More than two decades later, Ladson-Billings and Grant have helped make a name for the UW's department of curriculum and instruction, which consistently ranks number one on U.S. News & World Report's ranking of graduate schools. The two co-wrote the Dictionary of Multicultural Education, published in 1997. Grant says they work well together and also commiserate about football.
"She's originally from Philly and I'm from Chicago, and we are both here in Packer territory."
Grant says Ladson-Billings has an "excellent sense of humor" and is supportive of others. "She's a strong member of the Madison community and her church. She's always giving and always trying to figure out a way that she can give."
Civil rights progress
To see Ladson-Billings in action, I sat in on one of her Multicultural Perspectives in Education classes right after her trip to Stockholm. She started by passing out a bag of Swedish candy to her students, a multiracial and mostly female group of graduate students and Ph.D. candidates.
Students reported on field research they'd done on community organizations in Madison, discussing how the Urban League and the Boys and Girls Club serve young people of color.
Ladson-Billings talked about W.E.B. Du Bois, saying the founder of the NAACP and first African American to earn a Ph.D. "could never get a job at a mainstream university." Then the students listened to a scratchy recording, made nearly 45 years ago. The voice was that of a black veteran, beaten down by racism and poverty, talking about his early school experiences.
Later I asked Ladson-Billings why she chose to play that recording. "It's because of the similarity of the experience kids are having right now with what was happening 45 years ago with that man -- and what was happening 100 years ago with Du Bois. Are we making any progress?"
Then she proceeded to answer her own question. We are making progress, she says, but we're not finished. "I sent my own children to college, and they had unpleasant racial encounters. They were thrown by it. They said, 'I thought you guys already took care of this.'"
Personal challenges
While driving cross-country to take her new position at UW-Madison, Ladson-Billings found a lump in her breast. It was diagnosed as cancer, and she underwent chemotherapy.
These days she's in good health, but devotes time to fundraising efforts for cancer research. She recruits large teams (more than 100 last year) to run and walk in the Susan G. Komen Race for the Cure. In particular, she called on the congregation of Mt. Zion Baptist Church, where she is a deacon. She gives her own scarves to women who are losing their hair because of chemotherapy.
Ladson-Billings says this brush with her mortality made her write The Dreamkeepers for a wider audience. "I could have been dead, you know?

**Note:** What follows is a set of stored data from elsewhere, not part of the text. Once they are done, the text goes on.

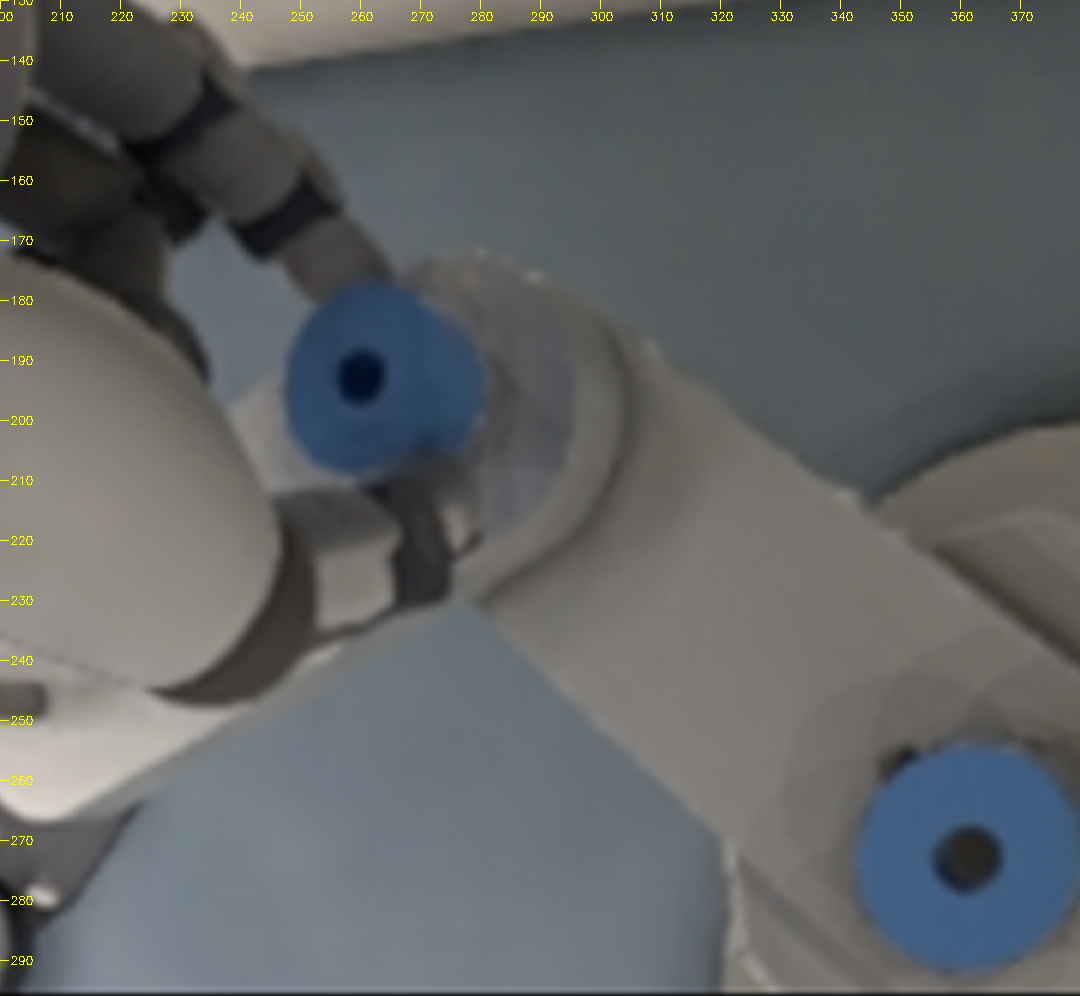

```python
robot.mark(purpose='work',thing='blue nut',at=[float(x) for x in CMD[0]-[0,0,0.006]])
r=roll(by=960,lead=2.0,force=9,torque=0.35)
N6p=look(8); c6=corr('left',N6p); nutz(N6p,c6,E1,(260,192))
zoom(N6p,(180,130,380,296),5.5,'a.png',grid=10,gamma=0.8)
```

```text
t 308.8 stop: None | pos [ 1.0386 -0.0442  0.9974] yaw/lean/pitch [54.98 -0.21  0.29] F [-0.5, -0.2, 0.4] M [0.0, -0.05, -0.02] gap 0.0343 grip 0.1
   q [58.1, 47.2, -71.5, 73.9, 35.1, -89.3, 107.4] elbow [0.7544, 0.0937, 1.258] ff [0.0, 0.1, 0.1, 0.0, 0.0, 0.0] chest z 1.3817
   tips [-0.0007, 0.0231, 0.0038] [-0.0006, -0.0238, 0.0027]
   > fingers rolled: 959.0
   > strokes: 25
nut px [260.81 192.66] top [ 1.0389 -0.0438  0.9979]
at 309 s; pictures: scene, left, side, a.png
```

It's like, I don't have time to write this dense, academic book. People need this information."
She says she feels blessed to have a job that "lets me do my work." Years ago, when a colleague told her she should spend less time volunteering in the community and focus on getting tenure, Ladson-Billings told him, "I will always have work. I might not always have a job, but I will always have work. I could be the fry girl at McDonald's and I'd still be doing this work."

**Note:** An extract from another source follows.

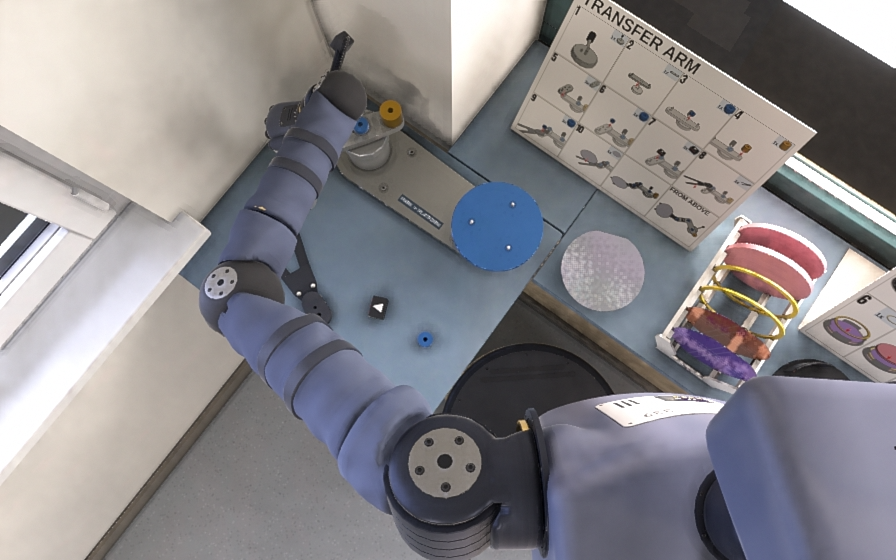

As Ladson-Billings continues her life's work, she likes to remember the people who struggled to give her opportunities and education.
"As bad as things are, we have to remember that I am someone who is about four generations out of slavery. Three out of sharecropping. Two out of legal apartheid, legalized segregation. My mother couldn't try on hats in a downtown department store. State-sanctioned segregation: You can't drink out of that water fountain. You can't go to that school. Somebody struggled against it.
"So you would tell me that educating kids is actually impossible? In light of that?" she asks.
Ensuring that all children get an equal chance at a quality education is the next chapter for the civil rights movement, says Ladson-Billings.
"This is my task. I can't hand it off to someone and say 'you do it.' I'm still doing it."